Acórdão - PODER JUDICIÁRIO Tribunal Regional Federal da 3ª Região 4ª Turma APELAÇÃO CÍVEL (198) Nº 0007651-77.2012.4.03.6100 RELATOR: Gab. 13 - DES. FED. MONICA NOBRE
Trata-se de embargos de declaração opostos pelo CONSELHO REGIONAL DE FARMÁCIA DO ESTADO DE SÃO PAULO em face do v. acórdão que, por maioria, deu provimento à apelação do MUNICÍPIO DE JANDIRA. Em suas razões, alega, em síntese, omissão no v. acórdão embargado quanto à legislação aplicável às farmácias hospitalares, como seria o caso das unidades mantidas pelo ora embargado.
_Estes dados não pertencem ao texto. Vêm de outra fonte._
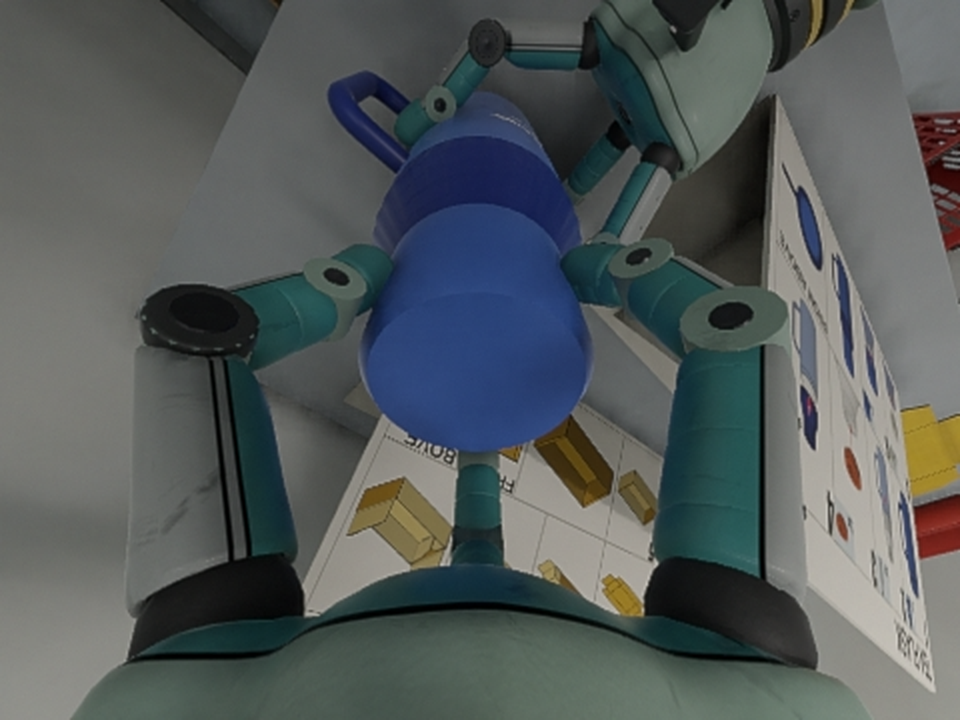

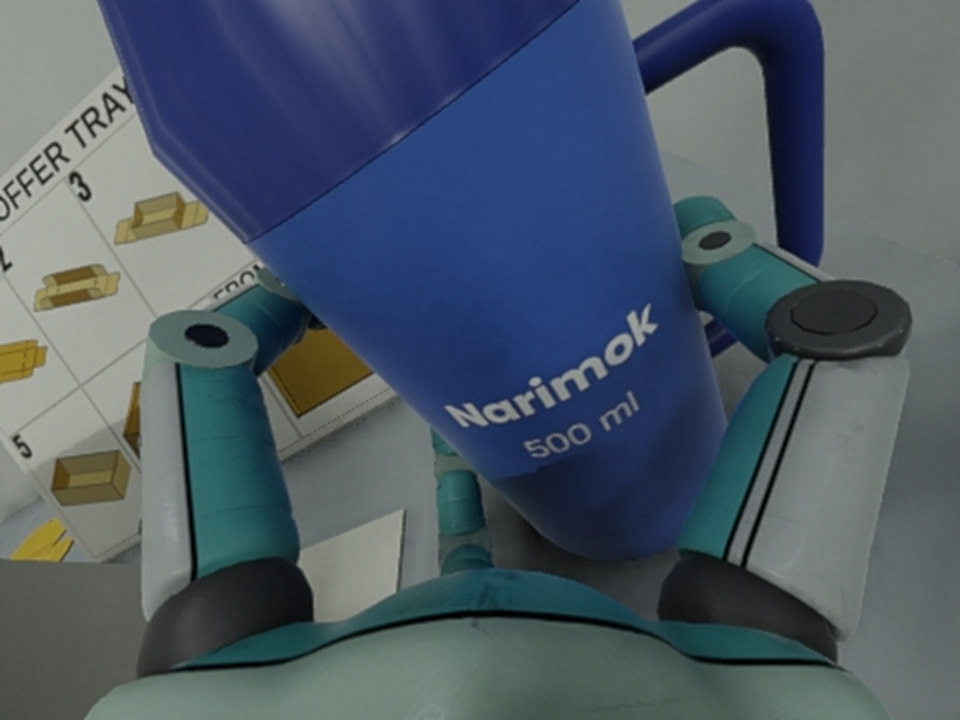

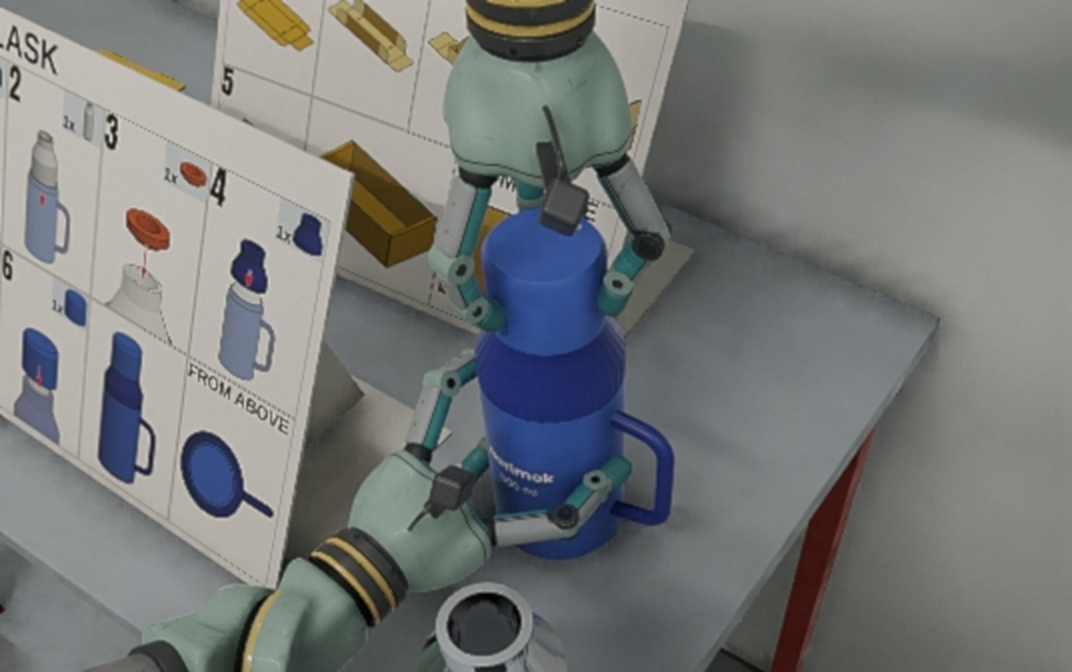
Aduz, ainda, omissão quanto à obrigatoriedade de assistência farmacêutica na farmácia privativa hospitalar que dispensa medicamentos controlados, nos termos da Portaria do Ministério da Saúde nº 344/98. Não apresentada resposta aos embargos. É o relatório. PODER JUDICIÁRIO Tribunal Regional Federal da 3ª Região 4ª Turma APELAÇÃO CÍVEL (198) Nº 0007651-77.2012.4.03.6100 RELATOR: Gab. 13 - DES. FED. MONICA NOBRE
Ante o exposto, rejeito os embargos de declaração, consoante fundamentação. É o voto. E M E N T A PROCESSO CIVIL. EMBARGOS DE DECLARAÇÃO. ART. 1.022, CPC. OMISSÃO. VÍCIO INEXISTENTE. REDISCUSSÃO DA MATÉRIA. CARÁTER INFRINGENTE. IMPOSSIBILIDADE. REJEITADOS. - Os embargos de declaração, a teor do disposto no art. 1.022 do CPC, somente têm cabimento nos casos de obscuridade ou contradição (inc. I), de omissão (inc. II) e de erro material (inc. III). - Vício algum se verifica na espécie. - Os argumentos do embargante denotam mero inconformismo e intuito de rediscutir a controvérsia, não se prestando os aclaratórios a esse fim. - Desconstituir os fundamentos do acórdão embargado implicaria, in casu, em inevitável reexame da matéria, incompatível com a natureza dos embargos declaratórios. - Embargos de declaração rejeitados. ACÓRDÃO Vistos e relatados estes autos em que são partes as acima indicadas, a Quarta Turma, à unanimidade, decidiu rejeitar os embargos de declaração, nos termos do voto da Des. Fed. MÔNICA NOBRE (Relatora), com quem votaram o Des. Fed. MARCELO SARAIVA, o Des. Fed. ANDRÉ NABARRETE, a Des. Fed. MARLI FERREIRA e o Juiz Fed. Convocado SILVA NETO. A Des. Fed. MARLI FERREIRA votou na forma do art. 942 do CPC. O Juiz Fed. Conv. SILVA NETO (6.ª Turma) votou na forma dos artigos 53 e 260, §1.ºdo RITRF3., nos termos do relatório e voto que ficam fazendo parte integrante do presente julgado.